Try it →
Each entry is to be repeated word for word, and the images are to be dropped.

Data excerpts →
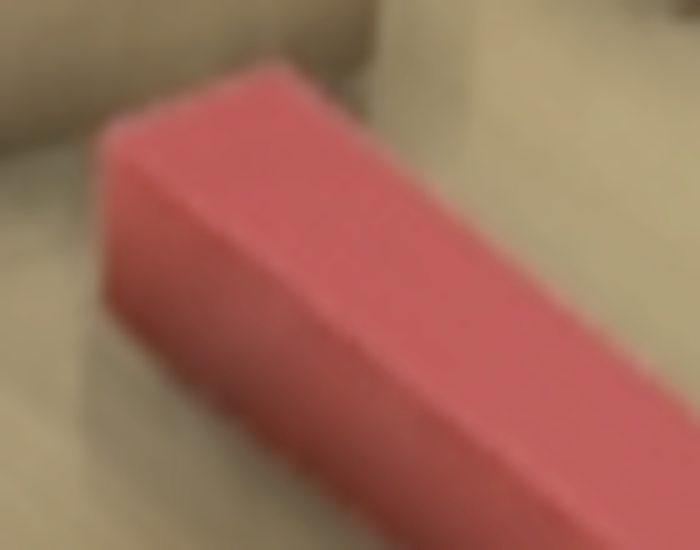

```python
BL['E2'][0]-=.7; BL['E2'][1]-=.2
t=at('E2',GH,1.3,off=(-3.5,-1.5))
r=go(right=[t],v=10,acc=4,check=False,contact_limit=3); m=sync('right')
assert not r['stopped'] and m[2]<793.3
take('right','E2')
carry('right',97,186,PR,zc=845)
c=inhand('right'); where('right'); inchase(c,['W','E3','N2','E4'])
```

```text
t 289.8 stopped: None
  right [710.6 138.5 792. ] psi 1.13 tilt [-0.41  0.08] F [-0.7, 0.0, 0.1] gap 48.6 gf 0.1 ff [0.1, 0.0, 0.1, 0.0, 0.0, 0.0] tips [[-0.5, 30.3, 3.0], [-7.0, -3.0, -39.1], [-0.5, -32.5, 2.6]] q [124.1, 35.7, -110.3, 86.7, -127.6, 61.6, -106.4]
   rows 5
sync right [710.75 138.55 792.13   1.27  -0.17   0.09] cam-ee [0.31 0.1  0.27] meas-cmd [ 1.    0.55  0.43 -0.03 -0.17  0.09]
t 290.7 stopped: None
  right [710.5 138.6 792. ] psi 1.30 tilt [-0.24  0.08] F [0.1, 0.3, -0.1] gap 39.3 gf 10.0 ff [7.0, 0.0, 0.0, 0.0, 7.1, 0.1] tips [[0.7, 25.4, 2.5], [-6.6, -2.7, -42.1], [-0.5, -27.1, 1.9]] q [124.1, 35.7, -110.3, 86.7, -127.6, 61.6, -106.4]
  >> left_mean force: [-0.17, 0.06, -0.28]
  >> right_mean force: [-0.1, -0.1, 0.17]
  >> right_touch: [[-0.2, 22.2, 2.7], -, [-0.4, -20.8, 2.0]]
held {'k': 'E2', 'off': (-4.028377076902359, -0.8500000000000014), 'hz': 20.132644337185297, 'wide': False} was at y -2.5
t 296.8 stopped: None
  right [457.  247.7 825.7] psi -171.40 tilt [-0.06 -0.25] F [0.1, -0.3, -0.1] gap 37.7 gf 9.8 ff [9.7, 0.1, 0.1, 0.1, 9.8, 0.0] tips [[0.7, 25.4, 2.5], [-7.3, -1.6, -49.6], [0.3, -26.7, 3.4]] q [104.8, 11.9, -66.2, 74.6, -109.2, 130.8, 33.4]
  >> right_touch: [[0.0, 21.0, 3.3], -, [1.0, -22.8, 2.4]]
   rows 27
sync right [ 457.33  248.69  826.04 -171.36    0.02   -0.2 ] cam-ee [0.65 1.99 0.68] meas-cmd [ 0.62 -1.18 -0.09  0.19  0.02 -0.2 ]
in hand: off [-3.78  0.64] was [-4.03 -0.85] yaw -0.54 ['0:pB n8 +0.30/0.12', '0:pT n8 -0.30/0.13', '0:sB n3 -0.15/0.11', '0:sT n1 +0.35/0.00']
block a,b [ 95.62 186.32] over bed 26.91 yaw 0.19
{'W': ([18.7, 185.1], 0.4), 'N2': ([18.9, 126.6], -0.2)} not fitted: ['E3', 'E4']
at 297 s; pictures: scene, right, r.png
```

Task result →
```python
BL['E2'][0]-=.7; BL['E2'][1]-=.2
t=at('E2',GH,1.3,off=(-3.5,-1.5))
r=go(right=[t],v=10,acc=4,check=False,contact_limit=3); m=sync('right')
assert not r['stopped'] and m[2]<793.3
take('right','E2')
carry('right',97,186,PR,zc=845)
c=inhand('right'); where('right'); inchase(c,['W','E3','N2','E4'])
```

```text
t 289.8 stopped: None
  right [710.6 138.5 792. ] psi 1.13 tilt [-0.41  0.08] F [-0.7, 0.0, 0.1] gap 48.6 gf 0.1 ff [0.1, 0.0, 0.1, 0.0, 0.0, 0.0] tips [[-0.5, 30.3, 3.0], [-7.0, -3.0, -39.1], [-0.5, -32.5, 2.6]] q [124.1, 35.7, -110.3, 86.7, -127.6, 61.6, -106.4]
   rows 5
sync right [710.75 138.55 792.13   1.27  -0.17   0.09] cam-ee [0.31 0.1  0.27] meas-cmd [ 1.    0.55  0.43 -0.03 -0.17  0.09]
t 290.7 stopped: None
  right [710.5 138.6 792. ] psi 1.30 tilt [-0.24  0.08] F [0.1, 0.3, -0.1] gap 39.3 gf 10.0 ff [7.0, 0.0, 0.0, 0.0, 7.1, 0.1] tips [[0.7, 25.4, 2.5], [-6.6, -2.7, -42.1], [-0.5, -27.1, 1.9]] q [124.1, 35.7, -110.3, 86.7, -127.6, 61.6, -106.4]
  >> left_mean force: [-0.17, 0.06, -0.28]
  >> right_mean force: [-0.1, -0.1, 0.17]
  >> right_touch: [[-0.2, 22.2, 2.7], -, [-0.4, -20.8, 2.0]]
held {'k': 'E2', 'off': (-4.028377076902359, -0.8500000000000014), 'hz': 20.132644337185297, 'wide': False} was at y -2.5
t 296.8 stopped: None
  right [457.  247.7 825.7] psi -171.40 tilt [-0.06 -0.25] F [0.1, -0.3, -0.1] gap 37.7 gf 9.8 ff [9.7, 0.1, 0.1, 0.1, 9.8, 0.0] tips [[0.7, 25.4, 2.5], [-7.3, -1.6, -49.6], [0.3, -26.7, 3.4]] q [104.8, 11.9, -66.2, 74.6, -109.2, 130.8, 33.4]
  >> right_touch: [[0.0, 21.0, 3.3], -, [1.0, -22.8, 2.4]]
   rows 27
sync right [ 457.33  248.69  826.04 -171.36    0.02   -0.2 ] cam-ee [0.65 1.99 0.68] meas-cmd [ 0.62 -1.18 -0.09  0.19  0.02 -0.2 ]
in hand: off [-3.78  0.64] was [-4.03 -0.85] yaw -0.54 ['0:pB n8 +0.30/0.12', '0:pT n8 -0.30/0.13', '0:sB n3 -0.15/0.11', '0:sT n1 +0.35/0.00']
block a,b [ 95.62 186.32] over bed 26.91 yaw 0.19
{'W': ([18.7, 185.1], 0.4), 'N2': ([18.9, 126.6], -0.2)} not fitted: ['E3', 'E4']
at 297 s; pictures: scene, right, r.png
```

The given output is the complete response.